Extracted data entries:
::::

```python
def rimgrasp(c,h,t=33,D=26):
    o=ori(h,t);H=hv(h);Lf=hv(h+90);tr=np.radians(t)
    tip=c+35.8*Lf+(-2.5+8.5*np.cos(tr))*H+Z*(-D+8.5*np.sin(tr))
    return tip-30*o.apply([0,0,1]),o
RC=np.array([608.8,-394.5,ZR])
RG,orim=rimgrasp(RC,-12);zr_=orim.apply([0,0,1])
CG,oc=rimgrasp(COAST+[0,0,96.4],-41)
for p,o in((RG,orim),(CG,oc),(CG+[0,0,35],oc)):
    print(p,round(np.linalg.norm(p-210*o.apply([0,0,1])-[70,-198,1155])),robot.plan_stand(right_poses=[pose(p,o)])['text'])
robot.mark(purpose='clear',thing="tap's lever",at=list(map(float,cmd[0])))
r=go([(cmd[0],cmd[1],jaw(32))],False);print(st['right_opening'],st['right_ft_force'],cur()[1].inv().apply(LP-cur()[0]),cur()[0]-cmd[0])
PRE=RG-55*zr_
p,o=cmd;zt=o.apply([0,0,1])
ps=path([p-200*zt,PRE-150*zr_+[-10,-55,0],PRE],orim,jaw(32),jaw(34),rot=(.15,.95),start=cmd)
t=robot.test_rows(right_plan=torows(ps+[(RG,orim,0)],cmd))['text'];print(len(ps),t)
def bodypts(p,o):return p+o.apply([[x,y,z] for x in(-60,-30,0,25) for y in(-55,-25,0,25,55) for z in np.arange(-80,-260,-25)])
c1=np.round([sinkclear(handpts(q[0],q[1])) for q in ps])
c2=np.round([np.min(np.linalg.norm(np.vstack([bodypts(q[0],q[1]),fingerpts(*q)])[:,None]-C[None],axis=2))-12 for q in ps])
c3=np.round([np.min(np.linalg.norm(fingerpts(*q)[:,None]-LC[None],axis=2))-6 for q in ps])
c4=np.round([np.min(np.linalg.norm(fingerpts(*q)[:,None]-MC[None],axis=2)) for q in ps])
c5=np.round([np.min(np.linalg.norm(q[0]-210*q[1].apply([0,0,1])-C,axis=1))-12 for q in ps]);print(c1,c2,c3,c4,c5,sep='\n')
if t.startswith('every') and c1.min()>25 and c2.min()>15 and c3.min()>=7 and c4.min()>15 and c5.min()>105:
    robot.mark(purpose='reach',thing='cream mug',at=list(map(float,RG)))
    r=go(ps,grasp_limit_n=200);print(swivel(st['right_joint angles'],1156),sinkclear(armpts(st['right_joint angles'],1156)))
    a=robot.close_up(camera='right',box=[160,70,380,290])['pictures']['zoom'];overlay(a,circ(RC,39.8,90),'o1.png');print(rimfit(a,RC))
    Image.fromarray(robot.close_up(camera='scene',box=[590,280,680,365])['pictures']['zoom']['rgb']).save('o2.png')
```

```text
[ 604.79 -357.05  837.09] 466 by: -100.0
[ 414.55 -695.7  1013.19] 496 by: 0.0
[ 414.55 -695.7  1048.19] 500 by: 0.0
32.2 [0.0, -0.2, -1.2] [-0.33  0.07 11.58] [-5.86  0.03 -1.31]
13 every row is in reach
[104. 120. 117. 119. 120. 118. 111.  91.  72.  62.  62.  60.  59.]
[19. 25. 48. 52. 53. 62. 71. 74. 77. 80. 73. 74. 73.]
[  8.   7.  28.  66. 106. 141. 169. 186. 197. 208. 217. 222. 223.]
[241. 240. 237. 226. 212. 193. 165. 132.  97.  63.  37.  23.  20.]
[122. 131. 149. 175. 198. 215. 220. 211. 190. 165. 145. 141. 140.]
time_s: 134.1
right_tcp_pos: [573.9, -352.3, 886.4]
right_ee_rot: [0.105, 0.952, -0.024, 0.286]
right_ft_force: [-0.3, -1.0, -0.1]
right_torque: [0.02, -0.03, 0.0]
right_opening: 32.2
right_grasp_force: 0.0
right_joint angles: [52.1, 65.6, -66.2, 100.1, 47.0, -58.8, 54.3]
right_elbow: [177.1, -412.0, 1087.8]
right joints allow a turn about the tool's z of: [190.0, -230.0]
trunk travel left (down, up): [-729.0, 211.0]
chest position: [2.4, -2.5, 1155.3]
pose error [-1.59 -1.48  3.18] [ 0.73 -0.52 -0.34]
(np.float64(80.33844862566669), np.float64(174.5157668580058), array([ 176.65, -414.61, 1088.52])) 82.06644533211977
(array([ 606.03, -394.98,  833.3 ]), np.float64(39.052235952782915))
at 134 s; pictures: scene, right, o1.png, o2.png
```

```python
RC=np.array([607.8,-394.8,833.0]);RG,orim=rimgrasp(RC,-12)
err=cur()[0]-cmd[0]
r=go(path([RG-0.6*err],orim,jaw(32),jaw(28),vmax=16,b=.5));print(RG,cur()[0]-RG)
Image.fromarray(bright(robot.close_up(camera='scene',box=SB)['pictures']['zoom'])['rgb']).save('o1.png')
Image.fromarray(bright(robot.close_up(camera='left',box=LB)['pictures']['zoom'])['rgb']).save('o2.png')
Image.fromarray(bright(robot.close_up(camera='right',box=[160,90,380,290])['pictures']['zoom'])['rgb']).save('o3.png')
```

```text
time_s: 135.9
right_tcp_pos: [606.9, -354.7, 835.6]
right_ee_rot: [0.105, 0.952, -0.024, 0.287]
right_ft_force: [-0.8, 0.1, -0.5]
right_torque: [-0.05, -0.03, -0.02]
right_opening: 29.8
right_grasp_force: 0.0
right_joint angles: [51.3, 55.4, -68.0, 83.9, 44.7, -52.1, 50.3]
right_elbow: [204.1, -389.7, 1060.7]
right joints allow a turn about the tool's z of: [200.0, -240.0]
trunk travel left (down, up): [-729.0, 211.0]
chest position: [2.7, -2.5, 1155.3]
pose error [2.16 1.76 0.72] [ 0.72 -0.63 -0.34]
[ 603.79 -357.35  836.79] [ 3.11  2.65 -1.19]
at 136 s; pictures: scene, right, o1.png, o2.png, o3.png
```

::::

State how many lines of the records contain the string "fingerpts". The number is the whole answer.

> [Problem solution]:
3